Pelto has been monitoring 250 massive glaciers around the world for three decades and Taku was the only one who showed no signs of retreat.

" That's a big deal for me because I had this one glacier I could to hold on, ”Pelto said.

– But not anymore. This makes the result of climate change: 250 and alpine glaciers: 0. "

Pelto revealed the effects of climate change using images from the NASA Earth Observatory that allowed him to analyze changes in the transitional snow line – the border where snow transition bare glacier ice.

  A set of images released by NASA's Earth Observatory showing the Taku Glacier north of Juneau, Alaska

  Taku is considered the thickest glacier in the world, measuring 4,860 feet from the summit to the bottom and is also the largest in the Juneau ice field.

Taku is considered to be the thickest glacier in the world, measuring 4,860 feet from top to bottom and the largest in the Juneau Icefield.

At the end of summer, the height of the snow line represents the point at which the glacier experiences the same amount of melting and snow accumulation.
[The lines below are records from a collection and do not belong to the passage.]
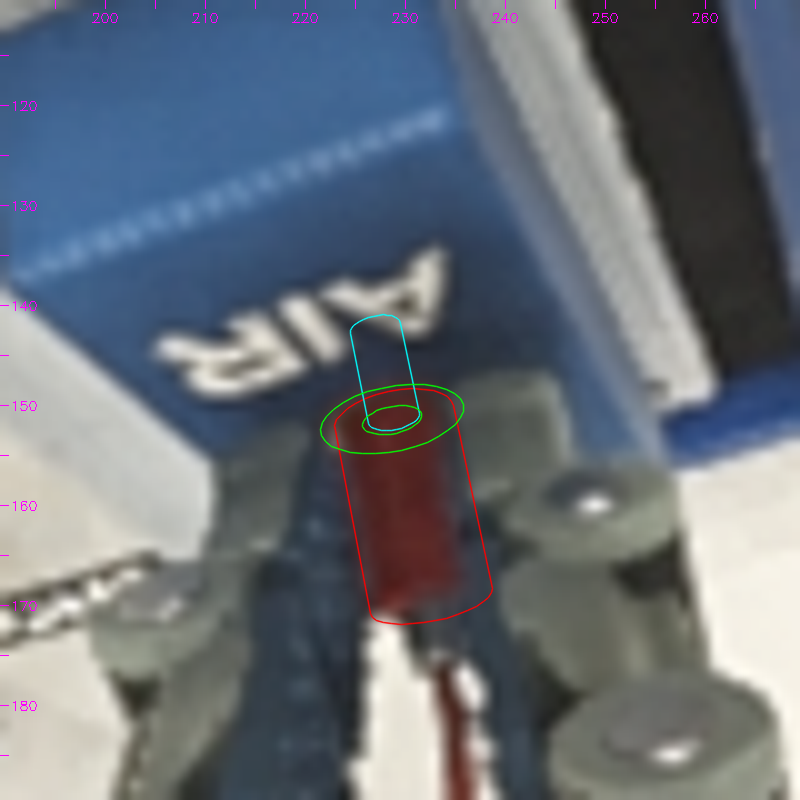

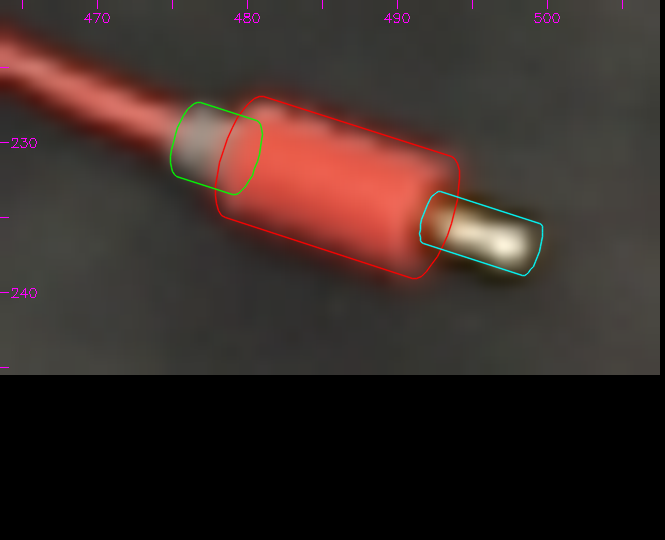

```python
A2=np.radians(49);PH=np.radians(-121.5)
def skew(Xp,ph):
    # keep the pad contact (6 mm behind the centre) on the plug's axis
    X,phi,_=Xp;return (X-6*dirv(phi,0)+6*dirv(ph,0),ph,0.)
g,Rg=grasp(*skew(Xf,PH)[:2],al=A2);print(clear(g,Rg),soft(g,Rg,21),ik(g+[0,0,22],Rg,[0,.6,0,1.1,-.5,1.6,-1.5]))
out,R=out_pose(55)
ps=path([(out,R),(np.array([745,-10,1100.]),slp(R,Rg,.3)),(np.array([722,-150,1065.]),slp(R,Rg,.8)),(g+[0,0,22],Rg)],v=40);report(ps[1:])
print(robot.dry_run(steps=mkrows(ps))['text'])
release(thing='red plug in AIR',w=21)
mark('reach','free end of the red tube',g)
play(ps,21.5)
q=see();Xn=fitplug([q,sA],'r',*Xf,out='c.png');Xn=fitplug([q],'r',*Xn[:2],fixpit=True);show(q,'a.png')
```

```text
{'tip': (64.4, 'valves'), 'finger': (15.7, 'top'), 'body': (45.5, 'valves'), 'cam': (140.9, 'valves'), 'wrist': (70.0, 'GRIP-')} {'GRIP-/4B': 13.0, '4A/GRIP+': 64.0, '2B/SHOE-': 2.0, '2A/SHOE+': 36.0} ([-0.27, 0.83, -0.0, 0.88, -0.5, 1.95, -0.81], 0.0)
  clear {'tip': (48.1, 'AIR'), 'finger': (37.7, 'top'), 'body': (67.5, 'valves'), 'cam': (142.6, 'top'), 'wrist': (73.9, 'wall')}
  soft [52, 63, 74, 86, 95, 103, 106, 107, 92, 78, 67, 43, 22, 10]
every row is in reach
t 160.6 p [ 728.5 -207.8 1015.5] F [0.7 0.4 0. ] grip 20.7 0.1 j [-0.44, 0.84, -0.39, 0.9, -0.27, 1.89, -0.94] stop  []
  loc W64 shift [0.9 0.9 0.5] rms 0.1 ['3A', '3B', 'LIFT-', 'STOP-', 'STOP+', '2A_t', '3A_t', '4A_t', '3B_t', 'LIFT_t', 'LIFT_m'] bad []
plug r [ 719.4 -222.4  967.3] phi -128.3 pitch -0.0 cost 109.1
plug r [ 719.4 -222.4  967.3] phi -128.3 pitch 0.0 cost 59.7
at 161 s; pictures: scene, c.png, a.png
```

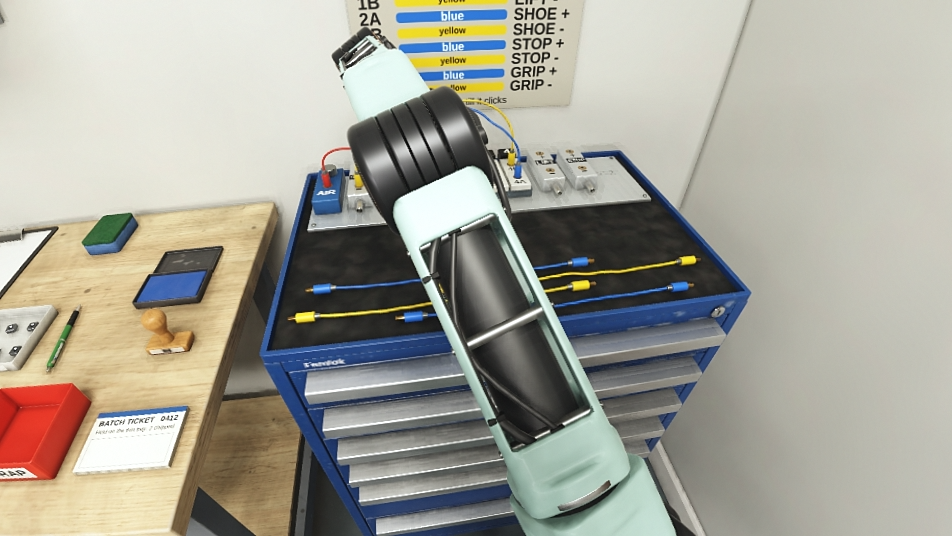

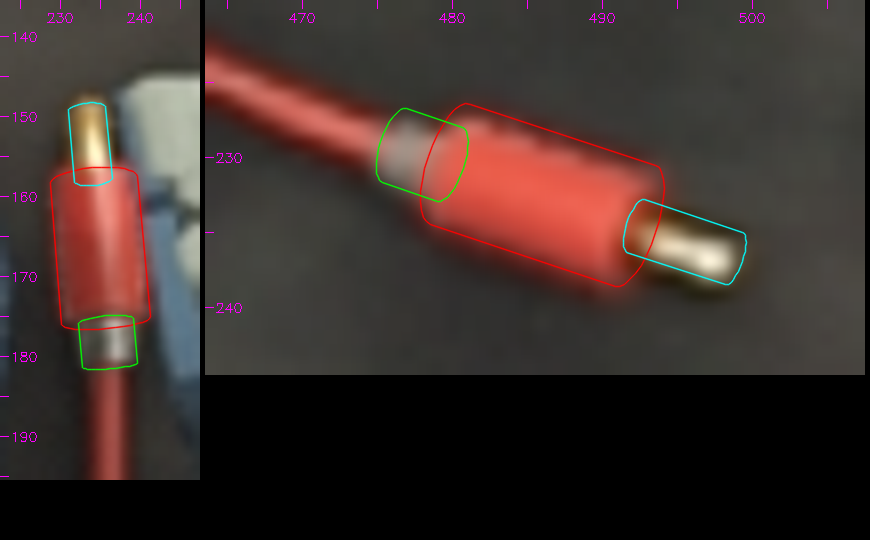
If the glacier experiences more melting than snow accumulation during the season, the snow line of the glacier is shifted to higher altitudes.

Researchers can calculate the net changes in the mass of the glacier by tracking the displacement of the snow line that Pelto was able to see in the images.
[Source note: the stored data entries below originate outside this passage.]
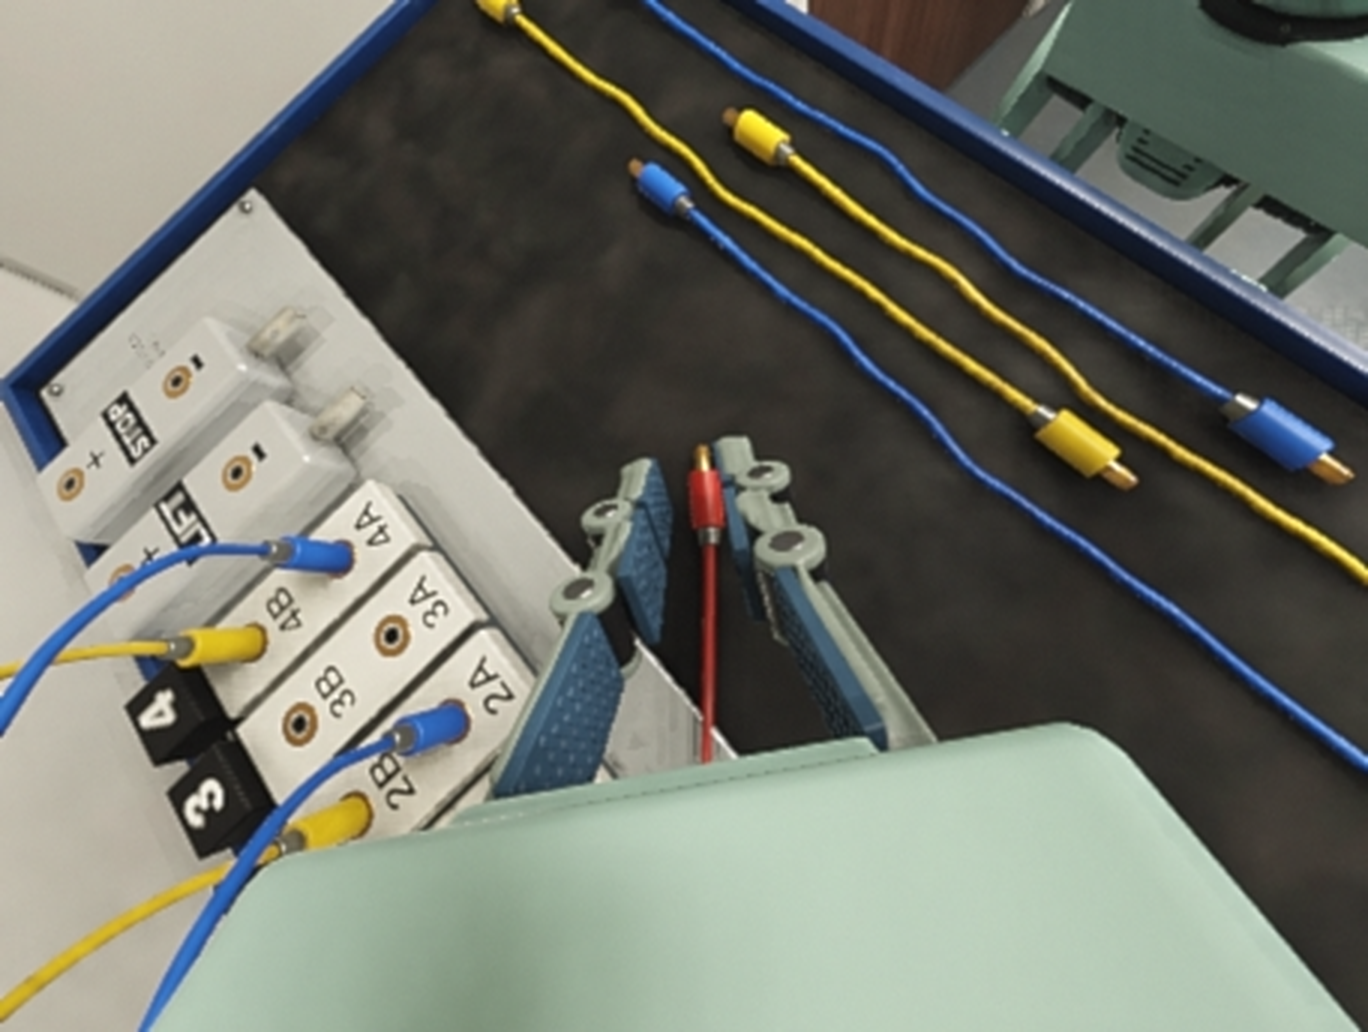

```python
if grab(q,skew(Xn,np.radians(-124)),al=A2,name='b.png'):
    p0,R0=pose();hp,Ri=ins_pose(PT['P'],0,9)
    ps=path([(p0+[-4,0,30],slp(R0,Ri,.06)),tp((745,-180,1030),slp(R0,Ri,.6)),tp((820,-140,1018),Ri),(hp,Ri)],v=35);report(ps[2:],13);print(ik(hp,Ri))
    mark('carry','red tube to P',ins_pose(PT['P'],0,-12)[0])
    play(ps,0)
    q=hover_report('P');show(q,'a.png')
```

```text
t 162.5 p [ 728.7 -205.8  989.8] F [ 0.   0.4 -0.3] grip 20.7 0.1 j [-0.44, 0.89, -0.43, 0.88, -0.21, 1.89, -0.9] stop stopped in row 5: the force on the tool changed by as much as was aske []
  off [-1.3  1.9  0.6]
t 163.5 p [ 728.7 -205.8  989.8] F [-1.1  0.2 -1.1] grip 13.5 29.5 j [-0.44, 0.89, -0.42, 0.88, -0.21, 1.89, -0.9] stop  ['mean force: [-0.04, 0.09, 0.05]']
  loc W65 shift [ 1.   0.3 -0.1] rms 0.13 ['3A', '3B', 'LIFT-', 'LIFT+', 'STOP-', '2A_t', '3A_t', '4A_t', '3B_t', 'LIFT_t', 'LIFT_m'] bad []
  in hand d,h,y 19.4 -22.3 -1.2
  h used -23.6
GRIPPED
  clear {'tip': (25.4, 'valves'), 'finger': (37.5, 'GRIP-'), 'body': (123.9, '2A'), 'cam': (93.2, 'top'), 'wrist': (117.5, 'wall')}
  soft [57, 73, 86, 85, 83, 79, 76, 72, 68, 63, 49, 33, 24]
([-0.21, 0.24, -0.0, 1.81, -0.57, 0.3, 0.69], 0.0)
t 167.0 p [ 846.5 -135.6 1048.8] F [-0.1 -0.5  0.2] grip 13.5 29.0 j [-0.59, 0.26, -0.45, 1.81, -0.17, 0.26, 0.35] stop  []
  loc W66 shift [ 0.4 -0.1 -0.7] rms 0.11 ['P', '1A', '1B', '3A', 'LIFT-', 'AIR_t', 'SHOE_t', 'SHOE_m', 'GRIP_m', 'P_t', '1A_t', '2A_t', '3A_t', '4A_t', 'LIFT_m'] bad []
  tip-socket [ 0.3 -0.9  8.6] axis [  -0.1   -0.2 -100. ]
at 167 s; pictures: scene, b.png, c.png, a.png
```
"We thought that the mass balance at Taku was so positive that it would be able to progress by the end of the century," Pelto said.

"Many times glaciers will stop progressing for many years before retreats begin.

"I don't think most of us considered Taku

Taku is considered to be the thickest glacier in the world, measuring 4 860 feet from top to bottom and the largest in the Juneau ice field.